One of the more notable movers on the Dow is Boeing (NYSE: BA  ) , who announced new sales just days before reporting earnings on July 23.

A rendering of Boeing's 737 MAX. Source: Boeing.

Boeing continues sales momentum
At the Farnborough International Airshow Airbus and Boeing both announced solid sales that continue momentum for their industry. Boeing said it had orders for 201 planes valued at $40.2 billion at list prices. Airbus took orders for 496 new airplanes valued at $75 billion.  

The largest order for Boeing was a 50 777-9X order from Qatar Airways, which was a reconfirmation of an earlier order, although Boeing didn't count an option for another 50 airplanes in its order book.

Airbus was set up to perform better in the short term because it launched the A330neo family of airplanes, which are meant to compete with the 787 Dreamliner.

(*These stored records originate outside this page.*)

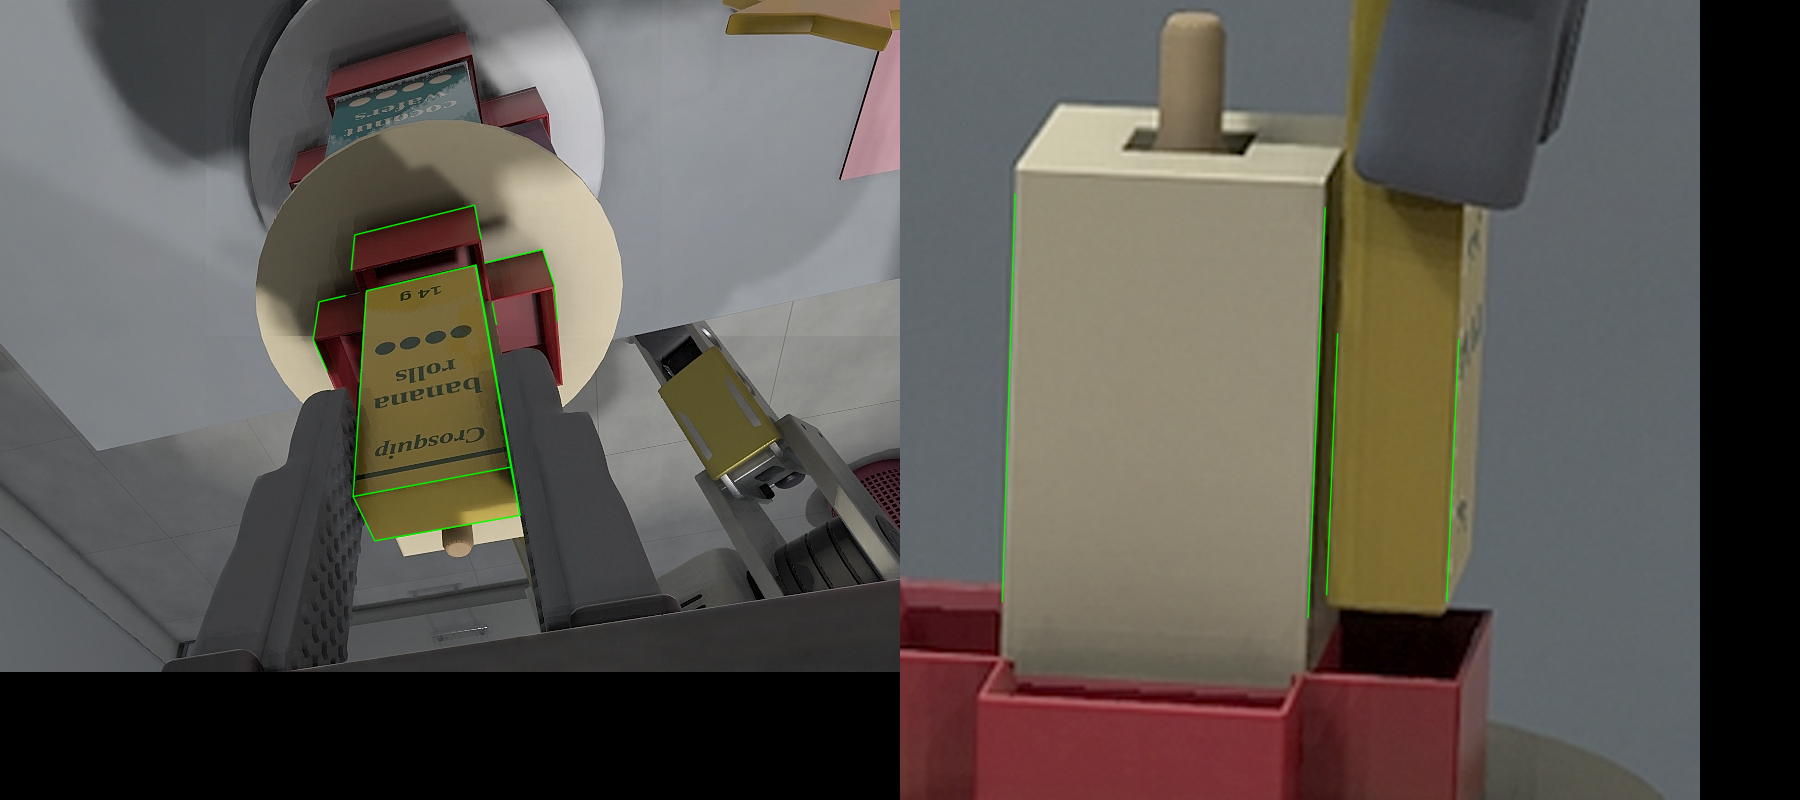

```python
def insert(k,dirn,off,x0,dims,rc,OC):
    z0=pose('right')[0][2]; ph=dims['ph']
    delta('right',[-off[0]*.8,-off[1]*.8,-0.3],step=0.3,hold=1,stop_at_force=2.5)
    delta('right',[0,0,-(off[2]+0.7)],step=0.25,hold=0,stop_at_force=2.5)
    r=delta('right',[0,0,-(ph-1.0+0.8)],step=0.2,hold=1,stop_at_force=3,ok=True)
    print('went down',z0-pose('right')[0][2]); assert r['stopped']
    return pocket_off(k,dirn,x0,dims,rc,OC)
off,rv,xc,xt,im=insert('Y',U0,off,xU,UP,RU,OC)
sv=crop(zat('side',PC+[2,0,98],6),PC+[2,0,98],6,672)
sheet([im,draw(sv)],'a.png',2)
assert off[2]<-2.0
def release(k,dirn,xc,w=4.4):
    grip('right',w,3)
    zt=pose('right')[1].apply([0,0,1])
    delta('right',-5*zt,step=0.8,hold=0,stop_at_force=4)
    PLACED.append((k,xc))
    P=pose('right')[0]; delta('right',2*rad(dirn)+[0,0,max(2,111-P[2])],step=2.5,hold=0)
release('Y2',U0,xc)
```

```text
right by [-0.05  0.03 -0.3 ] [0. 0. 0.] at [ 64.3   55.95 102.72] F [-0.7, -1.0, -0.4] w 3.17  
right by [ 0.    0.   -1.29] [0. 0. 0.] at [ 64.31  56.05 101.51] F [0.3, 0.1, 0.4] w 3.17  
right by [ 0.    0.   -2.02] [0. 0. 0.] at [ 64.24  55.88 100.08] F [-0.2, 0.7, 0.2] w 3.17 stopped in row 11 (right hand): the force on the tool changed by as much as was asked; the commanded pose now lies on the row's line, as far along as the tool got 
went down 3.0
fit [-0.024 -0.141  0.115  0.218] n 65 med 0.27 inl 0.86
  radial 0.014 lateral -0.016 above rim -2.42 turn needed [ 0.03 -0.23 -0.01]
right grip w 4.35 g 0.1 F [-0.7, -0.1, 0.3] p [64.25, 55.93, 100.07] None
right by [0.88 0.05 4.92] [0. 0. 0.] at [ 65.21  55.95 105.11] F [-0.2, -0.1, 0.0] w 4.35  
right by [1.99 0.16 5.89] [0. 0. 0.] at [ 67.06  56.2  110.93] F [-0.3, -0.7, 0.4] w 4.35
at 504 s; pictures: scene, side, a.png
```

The sheer numbers here are what's important to keep an eye on. Boeing itself predicts that airplanes in service will jump from 20,910 in 2013 to 42,180 in 2033, meaning orders of about $5.2 trillion in new airplanes. Whether Boeing takes more share than Airbus or not, that's a huge growth market for Boeing.  

Boeing isn't cheap at 22 times trailing earnings, but we'll find out next week whether it will pick up enough growth to justify that price. Analysts are expecting $22.4 billion in revenue and $2.01 in earnings per share, and Boeing has soundly beat estimates over the past year.

I wouldn't bet against such a growing market, especially now that the worst of the 787 Dreamliner problems appear to be behind Boeing.